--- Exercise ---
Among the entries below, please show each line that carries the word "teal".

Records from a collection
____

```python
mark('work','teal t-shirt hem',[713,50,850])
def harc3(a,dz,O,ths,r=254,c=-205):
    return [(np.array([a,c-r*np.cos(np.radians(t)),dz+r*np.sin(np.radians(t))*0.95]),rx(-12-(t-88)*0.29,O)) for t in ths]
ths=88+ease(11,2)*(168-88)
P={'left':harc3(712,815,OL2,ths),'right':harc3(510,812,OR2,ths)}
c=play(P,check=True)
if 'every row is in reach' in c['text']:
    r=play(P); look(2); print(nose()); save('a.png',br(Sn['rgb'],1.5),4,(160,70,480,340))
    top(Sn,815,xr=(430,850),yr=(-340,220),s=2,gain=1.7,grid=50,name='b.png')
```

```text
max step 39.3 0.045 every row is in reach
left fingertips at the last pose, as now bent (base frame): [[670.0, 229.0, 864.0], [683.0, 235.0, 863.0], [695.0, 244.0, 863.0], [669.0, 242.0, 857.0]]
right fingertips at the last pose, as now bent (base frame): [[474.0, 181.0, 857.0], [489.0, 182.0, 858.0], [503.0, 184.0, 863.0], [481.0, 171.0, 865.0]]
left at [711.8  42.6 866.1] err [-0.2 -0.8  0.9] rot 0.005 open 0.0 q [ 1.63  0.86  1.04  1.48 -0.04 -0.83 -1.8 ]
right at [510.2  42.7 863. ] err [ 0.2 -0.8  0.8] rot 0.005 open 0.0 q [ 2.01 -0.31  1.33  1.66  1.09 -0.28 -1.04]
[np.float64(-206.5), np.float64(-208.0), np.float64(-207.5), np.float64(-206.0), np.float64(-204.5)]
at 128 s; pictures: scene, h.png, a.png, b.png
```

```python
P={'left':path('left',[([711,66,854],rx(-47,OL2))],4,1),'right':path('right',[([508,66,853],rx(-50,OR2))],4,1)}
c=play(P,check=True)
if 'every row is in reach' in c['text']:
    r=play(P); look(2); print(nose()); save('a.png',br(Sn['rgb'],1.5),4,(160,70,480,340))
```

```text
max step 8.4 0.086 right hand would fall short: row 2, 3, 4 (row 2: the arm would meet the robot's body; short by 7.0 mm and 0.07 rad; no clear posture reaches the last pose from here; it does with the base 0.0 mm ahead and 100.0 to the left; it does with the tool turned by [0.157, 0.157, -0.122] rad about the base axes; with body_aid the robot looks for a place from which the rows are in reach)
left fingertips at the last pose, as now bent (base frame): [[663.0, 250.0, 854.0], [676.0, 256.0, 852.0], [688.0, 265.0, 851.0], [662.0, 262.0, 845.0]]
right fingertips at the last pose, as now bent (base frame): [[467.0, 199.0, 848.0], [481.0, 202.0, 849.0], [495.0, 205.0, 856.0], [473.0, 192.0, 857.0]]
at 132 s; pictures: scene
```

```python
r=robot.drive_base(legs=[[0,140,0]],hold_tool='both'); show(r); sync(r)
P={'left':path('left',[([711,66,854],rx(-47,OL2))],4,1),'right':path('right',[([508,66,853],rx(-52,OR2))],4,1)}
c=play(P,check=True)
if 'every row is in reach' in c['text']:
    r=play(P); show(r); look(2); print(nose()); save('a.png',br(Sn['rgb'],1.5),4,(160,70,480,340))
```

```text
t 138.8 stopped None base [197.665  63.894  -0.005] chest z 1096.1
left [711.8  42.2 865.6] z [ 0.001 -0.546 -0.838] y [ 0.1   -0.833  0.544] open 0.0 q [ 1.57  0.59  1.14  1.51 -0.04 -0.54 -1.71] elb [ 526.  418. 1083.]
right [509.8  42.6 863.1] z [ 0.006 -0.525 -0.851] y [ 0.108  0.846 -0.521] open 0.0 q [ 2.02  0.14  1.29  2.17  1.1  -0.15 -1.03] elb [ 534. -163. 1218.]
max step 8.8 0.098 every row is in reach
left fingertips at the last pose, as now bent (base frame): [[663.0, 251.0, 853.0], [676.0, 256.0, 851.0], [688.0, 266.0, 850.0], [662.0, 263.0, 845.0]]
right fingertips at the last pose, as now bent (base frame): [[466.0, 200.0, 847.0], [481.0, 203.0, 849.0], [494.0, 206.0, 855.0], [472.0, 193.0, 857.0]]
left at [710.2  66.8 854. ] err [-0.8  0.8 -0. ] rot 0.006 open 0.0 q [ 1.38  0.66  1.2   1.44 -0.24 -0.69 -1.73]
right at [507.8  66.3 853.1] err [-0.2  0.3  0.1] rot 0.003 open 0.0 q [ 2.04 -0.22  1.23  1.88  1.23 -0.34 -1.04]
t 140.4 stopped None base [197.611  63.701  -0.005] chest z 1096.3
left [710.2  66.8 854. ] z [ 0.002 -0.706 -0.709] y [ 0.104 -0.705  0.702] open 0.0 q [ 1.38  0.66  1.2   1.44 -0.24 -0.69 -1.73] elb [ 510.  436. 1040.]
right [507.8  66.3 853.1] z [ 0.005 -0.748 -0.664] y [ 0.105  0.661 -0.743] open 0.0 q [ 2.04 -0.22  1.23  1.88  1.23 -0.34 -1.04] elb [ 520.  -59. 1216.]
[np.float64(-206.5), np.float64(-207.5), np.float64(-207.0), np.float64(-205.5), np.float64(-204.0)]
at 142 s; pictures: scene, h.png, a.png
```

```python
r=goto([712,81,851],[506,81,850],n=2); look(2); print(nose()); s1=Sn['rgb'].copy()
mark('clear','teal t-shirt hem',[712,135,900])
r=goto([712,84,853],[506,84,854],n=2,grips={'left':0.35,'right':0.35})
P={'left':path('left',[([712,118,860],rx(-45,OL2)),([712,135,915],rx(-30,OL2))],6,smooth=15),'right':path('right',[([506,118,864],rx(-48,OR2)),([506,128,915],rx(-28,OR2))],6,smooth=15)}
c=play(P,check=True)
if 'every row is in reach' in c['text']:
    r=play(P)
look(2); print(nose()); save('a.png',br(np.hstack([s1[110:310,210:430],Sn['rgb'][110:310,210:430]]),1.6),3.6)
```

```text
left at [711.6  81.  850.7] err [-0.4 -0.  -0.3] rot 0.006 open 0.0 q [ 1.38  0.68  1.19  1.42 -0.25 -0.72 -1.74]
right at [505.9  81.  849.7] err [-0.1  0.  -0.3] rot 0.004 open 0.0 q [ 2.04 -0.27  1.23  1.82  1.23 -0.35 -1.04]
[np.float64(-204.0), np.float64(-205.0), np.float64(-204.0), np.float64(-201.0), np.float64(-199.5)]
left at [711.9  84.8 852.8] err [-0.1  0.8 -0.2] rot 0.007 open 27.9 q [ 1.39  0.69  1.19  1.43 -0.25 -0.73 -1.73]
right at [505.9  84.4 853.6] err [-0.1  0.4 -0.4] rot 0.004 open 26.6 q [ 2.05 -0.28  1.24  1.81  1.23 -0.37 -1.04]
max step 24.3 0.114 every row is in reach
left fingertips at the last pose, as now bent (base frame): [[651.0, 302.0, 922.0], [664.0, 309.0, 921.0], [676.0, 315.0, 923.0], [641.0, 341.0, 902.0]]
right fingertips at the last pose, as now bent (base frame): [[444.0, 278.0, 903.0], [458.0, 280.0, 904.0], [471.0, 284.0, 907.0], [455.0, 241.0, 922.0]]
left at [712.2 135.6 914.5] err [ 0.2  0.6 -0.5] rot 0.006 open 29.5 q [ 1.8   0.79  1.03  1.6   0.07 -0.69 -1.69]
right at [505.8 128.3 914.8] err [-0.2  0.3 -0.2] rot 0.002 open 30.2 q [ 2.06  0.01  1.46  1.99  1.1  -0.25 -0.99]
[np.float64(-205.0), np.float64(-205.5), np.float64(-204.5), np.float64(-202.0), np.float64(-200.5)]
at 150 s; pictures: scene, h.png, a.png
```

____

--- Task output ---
mark('work','teal t-shirt hem',[713,50,850])
mark('clear','teal t-shirt hem',[712,135,900])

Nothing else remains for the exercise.